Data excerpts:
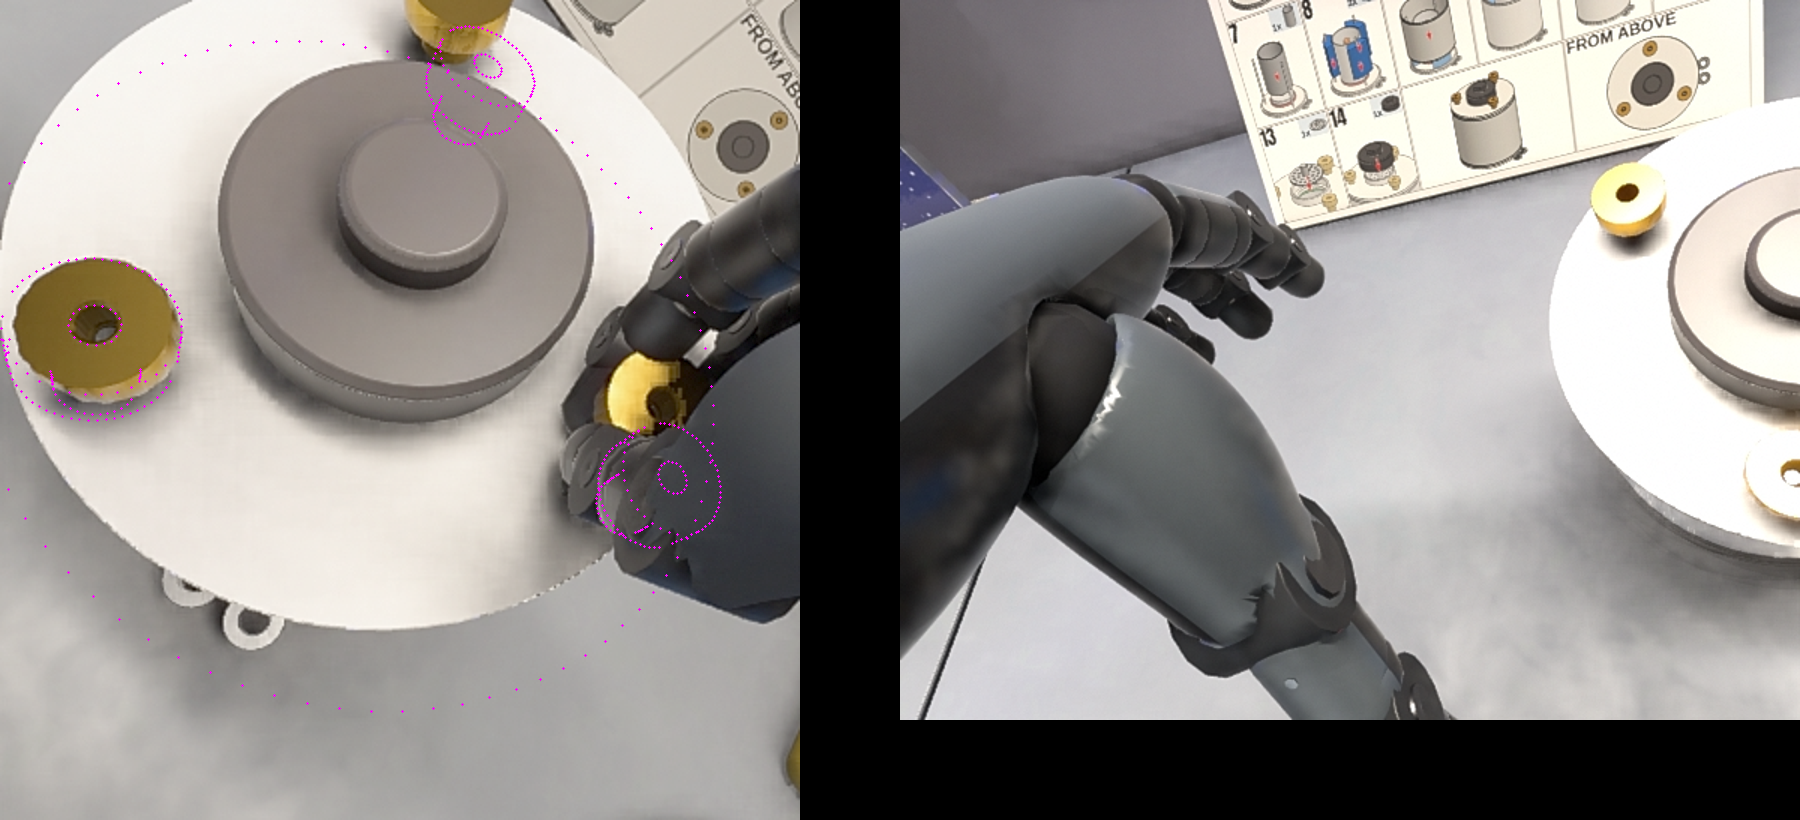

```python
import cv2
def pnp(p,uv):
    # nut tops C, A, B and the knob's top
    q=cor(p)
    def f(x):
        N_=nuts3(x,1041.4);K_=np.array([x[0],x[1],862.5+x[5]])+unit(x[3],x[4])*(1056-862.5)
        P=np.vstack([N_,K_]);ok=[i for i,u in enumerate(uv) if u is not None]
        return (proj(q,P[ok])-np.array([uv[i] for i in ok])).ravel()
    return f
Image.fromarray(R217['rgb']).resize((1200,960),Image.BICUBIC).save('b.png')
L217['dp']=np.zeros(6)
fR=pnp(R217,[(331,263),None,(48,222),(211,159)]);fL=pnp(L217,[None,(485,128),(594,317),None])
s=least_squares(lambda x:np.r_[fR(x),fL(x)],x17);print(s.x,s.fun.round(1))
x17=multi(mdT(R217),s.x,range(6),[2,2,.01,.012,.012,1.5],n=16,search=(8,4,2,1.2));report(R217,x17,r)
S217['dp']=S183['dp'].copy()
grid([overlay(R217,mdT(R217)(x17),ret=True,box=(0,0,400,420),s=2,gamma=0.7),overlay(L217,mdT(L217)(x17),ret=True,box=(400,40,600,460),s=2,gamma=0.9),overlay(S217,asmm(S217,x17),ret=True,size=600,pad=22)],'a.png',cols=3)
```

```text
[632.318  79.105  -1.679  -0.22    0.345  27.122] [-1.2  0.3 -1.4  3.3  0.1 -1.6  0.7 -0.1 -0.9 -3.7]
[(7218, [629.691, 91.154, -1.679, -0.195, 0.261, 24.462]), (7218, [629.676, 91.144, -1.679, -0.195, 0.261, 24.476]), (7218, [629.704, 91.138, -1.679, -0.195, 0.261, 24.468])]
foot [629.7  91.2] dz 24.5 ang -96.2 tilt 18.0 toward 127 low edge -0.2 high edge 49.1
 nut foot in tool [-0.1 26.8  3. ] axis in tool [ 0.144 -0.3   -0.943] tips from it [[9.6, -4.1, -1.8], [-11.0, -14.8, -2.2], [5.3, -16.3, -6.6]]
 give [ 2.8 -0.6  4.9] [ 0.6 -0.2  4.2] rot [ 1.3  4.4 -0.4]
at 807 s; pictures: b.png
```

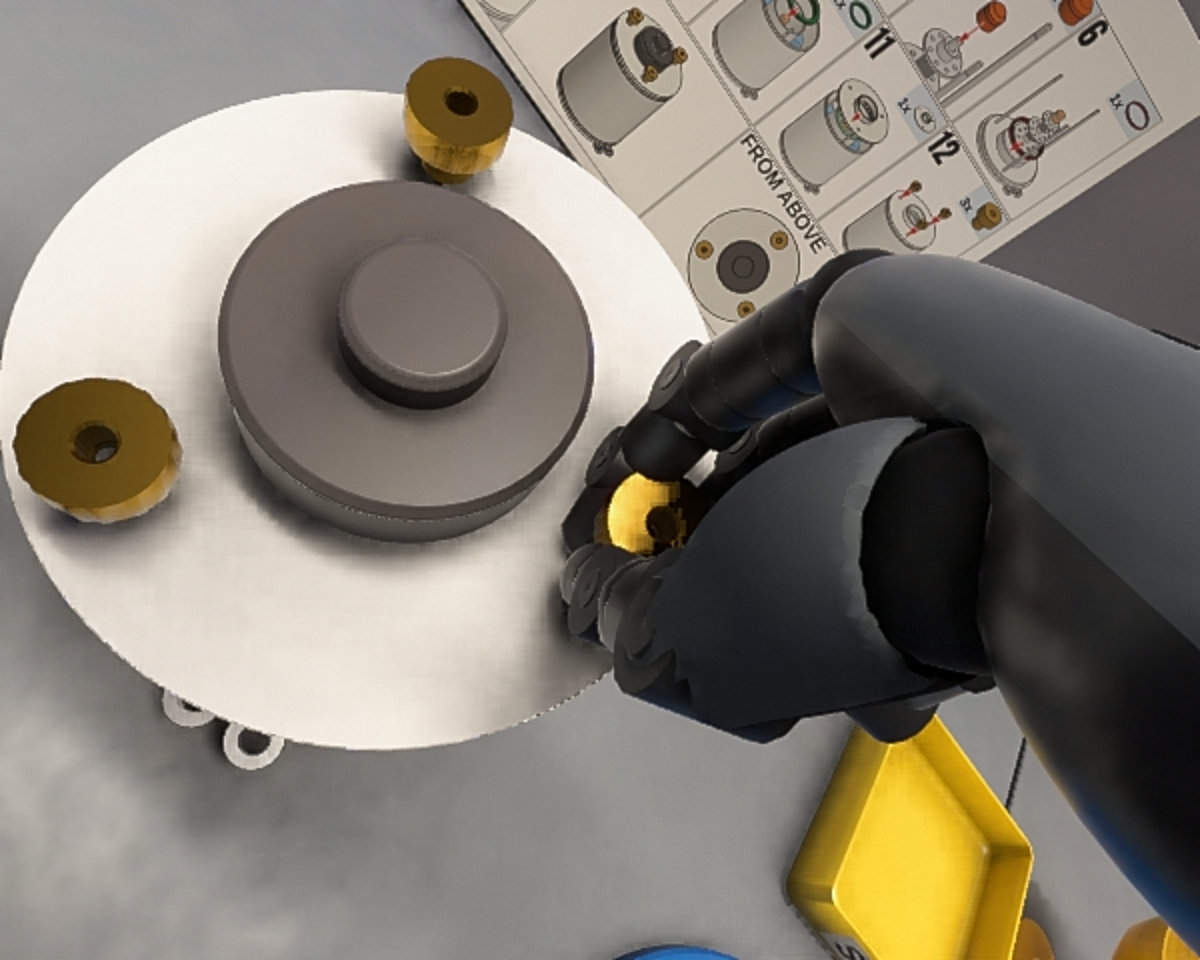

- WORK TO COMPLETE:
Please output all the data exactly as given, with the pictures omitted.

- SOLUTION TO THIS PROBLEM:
```python
import cv2
def pnp(p,uv):
    # nut tops C, A, B and the knob's top
    q=cor(p)
    def f(x):
        N_=nuts3(x,1041.4);K_=np.array([x[0],x[1],862.5+x[5]])+unit(x[3],x[4])*(1056-862.5)
        P=np.vstack([N_,K_]);ok=[i for i,u in enumerate(uv) if u is not None]
        return (proj(q,P[ok])-np.array([uv[i] for i in ok])).ravel()
    return f
Image.fromarray(R217['rgb']).resize((1200,960),Image.BICUBIC).save('b.png')
L217['dp']=np.zeros(6)
fR=pnp(R217,[(331,263),None,(48,222),(211,159)]);fL=pnp(L217,[None,(485,128),(594,317),None])
s=least_squares(lambda x:np.r_[fR(x),fL(x)],x17);print(s.x,s.fun.round(1))
x17=multi(mdT(R217),s.x,range(6),[2,2,.01,.012,.012,1.5],n=16,search=(8,4,2,1.2));report(R217,x17,r)
S217['dp']=S183['dp'].copy()
grid([overlay(R217,mdT(R217)(x17),ret=True,box=(0,0,400,420),s=2,gamma=0.7),overlay(L217,mdT(L217)(x17),ret=True,box=(400,40,600,460),s=2,gamma=0.9),overlay(S217,asmm(S217,x17),ret=True,size=600,pad=22)],'a.png',cols=3)
```

```text
[632.318  79.105  -1.679  -0.22    0.345  27.122] [-1.2  0.3 -1.4  3.3  0.1 -1.6  0.7 -0.1 -0.9 -3.7]
[(7218, [629.691, 91.154, -1.679, -0.195, 0.261, 24.462]), (7218, [629.676, 91.144, -1.679, -0.195, 0.261, 24.476]), (7218, [629.704, 91.138, -1.679, -0.195, 0.261, 24.468])]
foot [629.7  91.2] dz 24.5 ang -96.2 tilt 18.0 toward 127 low edge -0.2 high edge 49.1
 nut foot in tool [-0.1 26.8  3. ] axis in tool [ 0.144 -0.3   -0.943] tips from it [[9.6, -4.1, -1.8], [-11.0, -14.8, -2.2], [5.3, -16.3, -6.6]]
 give [ 2.8 -0.6  4.9] [ 0.6 -0.2  4.2] rot [ 1.3  4.4 -0.4]
at 807 s; pictures: b.png
```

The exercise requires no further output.